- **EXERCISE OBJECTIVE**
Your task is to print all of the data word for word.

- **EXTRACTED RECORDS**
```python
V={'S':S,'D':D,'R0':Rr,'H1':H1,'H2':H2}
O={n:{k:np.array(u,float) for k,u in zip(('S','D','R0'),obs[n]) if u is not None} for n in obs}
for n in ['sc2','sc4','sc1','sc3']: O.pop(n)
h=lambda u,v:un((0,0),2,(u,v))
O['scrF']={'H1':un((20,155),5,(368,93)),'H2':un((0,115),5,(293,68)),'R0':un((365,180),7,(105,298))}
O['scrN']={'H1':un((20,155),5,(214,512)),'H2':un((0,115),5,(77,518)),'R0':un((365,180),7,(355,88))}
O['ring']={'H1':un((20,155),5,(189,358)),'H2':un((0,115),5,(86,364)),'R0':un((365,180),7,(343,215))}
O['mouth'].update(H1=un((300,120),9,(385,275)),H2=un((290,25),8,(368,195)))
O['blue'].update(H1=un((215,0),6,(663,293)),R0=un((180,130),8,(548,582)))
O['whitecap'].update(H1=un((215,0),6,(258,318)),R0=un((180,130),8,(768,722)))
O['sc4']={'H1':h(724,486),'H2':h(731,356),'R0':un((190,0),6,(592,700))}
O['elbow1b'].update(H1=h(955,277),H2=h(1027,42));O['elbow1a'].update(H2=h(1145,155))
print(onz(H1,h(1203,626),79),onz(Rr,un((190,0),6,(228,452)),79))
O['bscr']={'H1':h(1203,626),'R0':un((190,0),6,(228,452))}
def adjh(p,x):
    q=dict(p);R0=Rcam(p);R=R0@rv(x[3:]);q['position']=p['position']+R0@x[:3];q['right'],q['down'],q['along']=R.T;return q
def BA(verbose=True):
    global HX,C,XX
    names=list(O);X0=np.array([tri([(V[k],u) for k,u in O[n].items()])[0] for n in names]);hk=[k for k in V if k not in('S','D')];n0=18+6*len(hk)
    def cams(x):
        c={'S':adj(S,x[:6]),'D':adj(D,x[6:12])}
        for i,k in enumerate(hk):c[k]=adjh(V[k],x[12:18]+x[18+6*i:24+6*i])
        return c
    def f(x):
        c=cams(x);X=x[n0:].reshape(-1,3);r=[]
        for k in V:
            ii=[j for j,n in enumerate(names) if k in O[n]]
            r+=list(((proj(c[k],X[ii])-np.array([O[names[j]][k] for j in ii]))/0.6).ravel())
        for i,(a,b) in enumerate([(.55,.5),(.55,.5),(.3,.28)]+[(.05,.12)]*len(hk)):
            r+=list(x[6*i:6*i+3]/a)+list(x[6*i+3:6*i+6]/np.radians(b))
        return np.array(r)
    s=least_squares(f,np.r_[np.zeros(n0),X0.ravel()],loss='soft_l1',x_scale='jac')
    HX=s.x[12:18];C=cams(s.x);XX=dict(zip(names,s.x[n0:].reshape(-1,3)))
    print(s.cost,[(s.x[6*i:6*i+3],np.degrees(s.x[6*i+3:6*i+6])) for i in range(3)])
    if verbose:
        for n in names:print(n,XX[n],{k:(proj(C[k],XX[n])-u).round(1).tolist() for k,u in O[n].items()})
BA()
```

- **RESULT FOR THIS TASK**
```python
V={'S':S,'D':D,'R0':Rr,'H1':H1,'H2':H2}
O={n:{k:np.array(u,float) for k,u in zip(('S','D','R0'),obs[n]) if u is not None} for n in obs}
for n in ['sc2','sc4','sc1','sc3']: O.pop(n)
h=lambda u,v:un((0,0),2,(u,v))
O['scrF']={'H1':un((20,155),5,(368,93)),'H2':un((0,115),5,(293,68)),'R0':un((365,180),7,(105,298))}
O['scrN']={'H1':un((20,155),5,(214,512)),'H2':un((0,115),5,(77,518)),'R0':un((365,180),7,(355,88))}
O['ring']={'H1':un((20,155),5,(189,358)),'H2':un((0,115),5,(86,364)),'R0':un((365,180),7,(343,215))}
O['mouth'].update(H1=un((300,120),9,(385,275)),H2=un((290,25),8,(368,195)))
O['blue'].update(H1=un((215,0),6,(663,293)),R0=un((180,130),8,(548,582)))
O['whitecap'].update(H1=un((215,0),6,(258,318)),R0=un((180,130),8,(768,722)))
O['sc4']={'H1':h(724,486),'H2':h(731,356),'R0':un((190,0),6,(592,700))}
O['elbow1b'].update(H1=h(955,277),H2=h(1027,42));O['elbow1a'].update(H2=h(1145,155))
print(onz(H1,h(1203,626),79),onz(Rr,un((190,0),6,(228,452)),79))
O['bscr']={'H1':h(1203,626),'R0':un((190,0),6,(228,452))}
def adjh(p,x):
    q=dict(p);R0=Rcam(p);R=R0@rv(x[3:]);q['position']=p['position']+R0@x[:3];q['right'],q['down'],q['along']=R.T;return q
def BA(verbose=True):
    global HX,C,XX
    names=list(O);X0=np.array([tri([(V[k],u) for k,u in O[n].items()])[0] for n in names]);hk=[k for k in V if k not in('S','D')];n0=18+6*len(hk)
    def cams(x):
        c={'S':adj(S,x[:6]),'D':adj(D,x[6:12])}
        for i,k in enumerate(hk):c[k]=adjh(V[k],x[12:18]+x[18+6*i:24+6*i])
        return c
    def f(x):
        c=cams(x);X=x[n0:].reshape(-1,3);r=[]
        for k in V:
            ii=[j for j,n in enumerate(names) if k in O[n]]
            r+=list(((proj(c[k],X[ii])-np.array([O[names[j]][k] for j in ii]))/0.6).ravel())
        for i,(a,b) in enumerate([(.55,.5),(.55,.5),(.3,.28)]+[(.05,.12)]*len(hk)):
            r+=list(x[6*i:6*i+3]/a)+list(x[6*i+3:6*i+6]/np.radians(b))
        return np.array(r)
    s=least_squares(f,np.r_[np.zeros(n0),X0.ravel()],loss='soft_l1',x_scale='jac')
    HX=s.x[12:18];C=cams(s.x);XX=dict(zip(names,s.x[n0:].reshape(-1,3)))
    print(s.cost,[(s.x[6*i:6*i+3],np.degrees(s.x[6*i+3:6*i+6])) for i in range(3)])
    if verbose:
        for n in names:print(n,XX[n],{k:(proj(C[k],XX[n])-u).round(1).tolist() for k,u in O[n].items()})
BA()
```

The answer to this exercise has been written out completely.